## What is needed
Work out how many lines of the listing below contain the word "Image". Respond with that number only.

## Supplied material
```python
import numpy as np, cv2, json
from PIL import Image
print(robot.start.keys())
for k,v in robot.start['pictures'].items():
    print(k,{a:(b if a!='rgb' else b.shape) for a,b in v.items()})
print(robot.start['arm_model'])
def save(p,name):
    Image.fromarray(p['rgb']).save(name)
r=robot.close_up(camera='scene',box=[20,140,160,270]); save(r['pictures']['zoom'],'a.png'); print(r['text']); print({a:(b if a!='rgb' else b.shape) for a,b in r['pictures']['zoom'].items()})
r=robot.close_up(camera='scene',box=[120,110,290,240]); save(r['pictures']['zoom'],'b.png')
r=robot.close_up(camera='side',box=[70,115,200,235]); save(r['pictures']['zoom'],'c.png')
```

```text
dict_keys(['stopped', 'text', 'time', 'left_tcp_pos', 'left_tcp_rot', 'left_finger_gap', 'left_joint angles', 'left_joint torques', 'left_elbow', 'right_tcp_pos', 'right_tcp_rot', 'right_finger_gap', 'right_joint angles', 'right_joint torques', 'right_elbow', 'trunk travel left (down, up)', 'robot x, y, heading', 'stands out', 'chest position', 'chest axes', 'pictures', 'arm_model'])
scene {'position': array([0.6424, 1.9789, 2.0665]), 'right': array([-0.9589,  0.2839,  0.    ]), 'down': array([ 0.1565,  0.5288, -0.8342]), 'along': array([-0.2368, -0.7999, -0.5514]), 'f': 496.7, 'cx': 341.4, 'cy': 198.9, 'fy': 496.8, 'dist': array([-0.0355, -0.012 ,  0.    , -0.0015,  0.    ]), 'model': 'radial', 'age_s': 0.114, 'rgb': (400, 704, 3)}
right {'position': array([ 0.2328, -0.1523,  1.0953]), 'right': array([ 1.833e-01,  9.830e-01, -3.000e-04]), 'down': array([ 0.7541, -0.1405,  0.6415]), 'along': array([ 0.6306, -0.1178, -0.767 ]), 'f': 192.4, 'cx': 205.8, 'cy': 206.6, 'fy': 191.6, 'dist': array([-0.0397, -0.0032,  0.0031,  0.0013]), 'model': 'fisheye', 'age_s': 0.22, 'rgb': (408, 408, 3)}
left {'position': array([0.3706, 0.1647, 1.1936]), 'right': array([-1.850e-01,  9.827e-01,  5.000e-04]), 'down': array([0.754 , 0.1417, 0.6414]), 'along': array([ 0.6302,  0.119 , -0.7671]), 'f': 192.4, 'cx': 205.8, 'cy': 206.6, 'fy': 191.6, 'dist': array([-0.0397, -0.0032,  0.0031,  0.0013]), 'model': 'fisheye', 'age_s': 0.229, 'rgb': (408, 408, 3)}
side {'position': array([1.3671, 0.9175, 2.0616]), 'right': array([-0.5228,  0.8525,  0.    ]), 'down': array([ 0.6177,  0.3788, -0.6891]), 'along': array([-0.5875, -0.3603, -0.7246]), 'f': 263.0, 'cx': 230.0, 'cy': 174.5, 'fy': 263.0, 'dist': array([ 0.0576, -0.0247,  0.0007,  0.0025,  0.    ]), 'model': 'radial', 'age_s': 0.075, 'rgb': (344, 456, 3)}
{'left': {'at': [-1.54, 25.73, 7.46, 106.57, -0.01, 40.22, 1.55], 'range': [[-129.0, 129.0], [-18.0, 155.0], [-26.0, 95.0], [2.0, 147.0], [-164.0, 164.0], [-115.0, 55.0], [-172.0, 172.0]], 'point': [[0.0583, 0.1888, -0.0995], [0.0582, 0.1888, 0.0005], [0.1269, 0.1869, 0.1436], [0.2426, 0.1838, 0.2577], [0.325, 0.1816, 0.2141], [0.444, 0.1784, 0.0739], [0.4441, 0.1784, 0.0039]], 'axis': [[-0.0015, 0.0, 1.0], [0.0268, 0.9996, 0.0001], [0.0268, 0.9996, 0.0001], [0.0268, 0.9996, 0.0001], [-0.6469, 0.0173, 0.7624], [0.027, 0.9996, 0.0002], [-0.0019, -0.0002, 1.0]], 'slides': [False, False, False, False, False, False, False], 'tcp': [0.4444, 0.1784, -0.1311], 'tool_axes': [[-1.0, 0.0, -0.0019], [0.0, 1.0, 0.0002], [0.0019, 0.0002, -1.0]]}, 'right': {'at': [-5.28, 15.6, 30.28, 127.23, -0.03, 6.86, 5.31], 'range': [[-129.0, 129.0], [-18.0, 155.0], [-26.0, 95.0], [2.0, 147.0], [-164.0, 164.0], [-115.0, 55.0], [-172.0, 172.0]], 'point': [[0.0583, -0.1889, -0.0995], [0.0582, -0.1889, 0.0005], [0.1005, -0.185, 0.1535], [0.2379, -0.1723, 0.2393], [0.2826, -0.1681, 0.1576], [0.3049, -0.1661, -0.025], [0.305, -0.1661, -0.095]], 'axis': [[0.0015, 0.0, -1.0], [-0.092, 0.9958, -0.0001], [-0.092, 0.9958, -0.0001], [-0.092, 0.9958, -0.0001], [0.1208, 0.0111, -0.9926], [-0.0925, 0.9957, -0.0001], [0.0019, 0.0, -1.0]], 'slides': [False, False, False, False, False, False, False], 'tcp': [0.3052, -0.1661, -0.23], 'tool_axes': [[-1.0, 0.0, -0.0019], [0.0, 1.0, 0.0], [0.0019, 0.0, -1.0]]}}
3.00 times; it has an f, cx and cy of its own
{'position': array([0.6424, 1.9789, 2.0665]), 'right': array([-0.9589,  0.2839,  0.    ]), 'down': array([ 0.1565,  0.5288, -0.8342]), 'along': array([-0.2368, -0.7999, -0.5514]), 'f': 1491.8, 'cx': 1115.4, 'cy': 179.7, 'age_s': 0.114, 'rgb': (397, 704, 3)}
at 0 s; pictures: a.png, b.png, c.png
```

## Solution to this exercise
2